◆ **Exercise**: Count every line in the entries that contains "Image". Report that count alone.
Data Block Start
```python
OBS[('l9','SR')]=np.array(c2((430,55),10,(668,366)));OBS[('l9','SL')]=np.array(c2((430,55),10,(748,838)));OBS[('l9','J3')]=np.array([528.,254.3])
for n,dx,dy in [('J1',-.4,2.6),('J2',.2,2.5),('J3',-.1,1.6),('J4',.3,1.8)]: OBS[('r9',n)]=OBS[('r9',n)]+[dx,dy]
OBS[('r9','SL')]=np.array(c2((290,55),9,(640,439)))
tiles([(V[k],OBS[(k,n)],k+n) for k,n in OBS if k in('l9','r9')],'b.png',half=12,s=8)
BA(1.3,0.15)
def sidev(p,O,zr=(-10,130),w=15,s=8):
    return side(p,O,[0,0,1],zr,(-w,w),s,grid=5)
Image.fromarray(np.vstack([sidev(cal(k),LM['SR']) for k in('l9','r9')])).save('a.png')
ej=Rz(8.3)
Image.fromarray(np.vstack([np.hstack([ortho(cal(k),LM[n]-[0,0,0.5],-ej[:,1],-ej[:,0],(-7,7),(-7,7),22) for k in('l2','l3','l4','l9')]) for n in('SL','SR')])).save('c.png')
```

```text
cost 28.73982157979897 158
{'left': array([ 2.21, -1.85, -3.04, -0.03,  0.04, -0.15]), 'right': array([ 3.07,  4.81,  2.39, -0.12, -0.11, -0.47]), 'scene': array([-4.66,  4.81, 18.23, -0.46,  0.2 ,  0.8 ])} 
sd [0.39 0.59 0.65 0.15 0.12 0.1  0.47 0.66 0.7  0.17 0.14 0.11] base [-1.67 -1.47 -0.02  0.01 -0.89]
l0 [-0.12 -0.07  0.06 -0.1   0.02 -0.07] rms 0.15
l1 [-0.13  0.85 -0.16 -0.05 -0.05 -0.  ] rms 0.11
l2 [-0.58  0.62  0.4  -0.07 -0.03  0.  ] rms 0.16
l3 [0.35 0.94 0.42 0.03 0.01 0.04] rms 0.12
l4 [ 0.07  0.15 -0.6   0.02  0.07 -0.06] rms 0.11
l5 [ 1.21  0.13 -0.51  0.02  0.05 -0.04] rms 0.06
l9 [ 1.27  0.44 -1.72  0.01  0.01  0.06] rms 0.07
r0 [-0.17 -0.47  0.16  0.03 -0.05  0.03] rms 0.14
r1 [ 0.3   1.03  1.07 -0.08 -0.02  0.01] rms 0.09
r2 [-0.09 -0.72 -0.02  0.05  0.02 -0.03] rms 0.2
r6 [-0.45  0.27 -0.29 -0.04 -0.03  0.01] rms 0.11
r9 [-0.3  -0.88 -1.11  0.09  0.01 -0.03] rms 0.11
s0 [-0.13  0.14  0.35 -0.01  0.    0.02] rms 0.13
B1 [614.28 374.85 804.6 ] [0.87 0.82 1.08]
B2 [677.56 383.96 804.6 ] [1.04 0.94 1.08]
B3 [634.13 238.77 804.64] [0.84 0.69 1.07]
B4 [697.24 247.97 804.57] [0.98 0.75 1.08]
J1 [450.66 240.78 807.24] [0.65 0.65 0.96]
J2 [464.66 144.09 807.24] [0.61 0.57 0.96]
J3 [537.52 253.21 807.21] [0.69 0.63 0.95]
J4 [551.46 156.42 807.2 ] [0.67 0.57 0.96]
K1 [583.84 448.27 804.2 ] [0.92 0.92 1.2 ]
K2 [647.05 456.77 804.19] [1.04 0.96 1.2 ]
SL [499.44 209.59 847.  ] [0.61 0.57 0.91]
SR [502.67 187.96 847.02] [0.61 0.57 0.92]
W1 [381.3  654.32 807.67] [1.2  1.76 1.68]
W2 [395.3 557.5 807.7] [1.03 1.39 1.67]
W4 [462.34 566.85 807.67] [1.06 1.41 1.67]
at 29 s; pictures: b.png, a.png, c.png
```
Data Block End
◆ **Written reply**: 2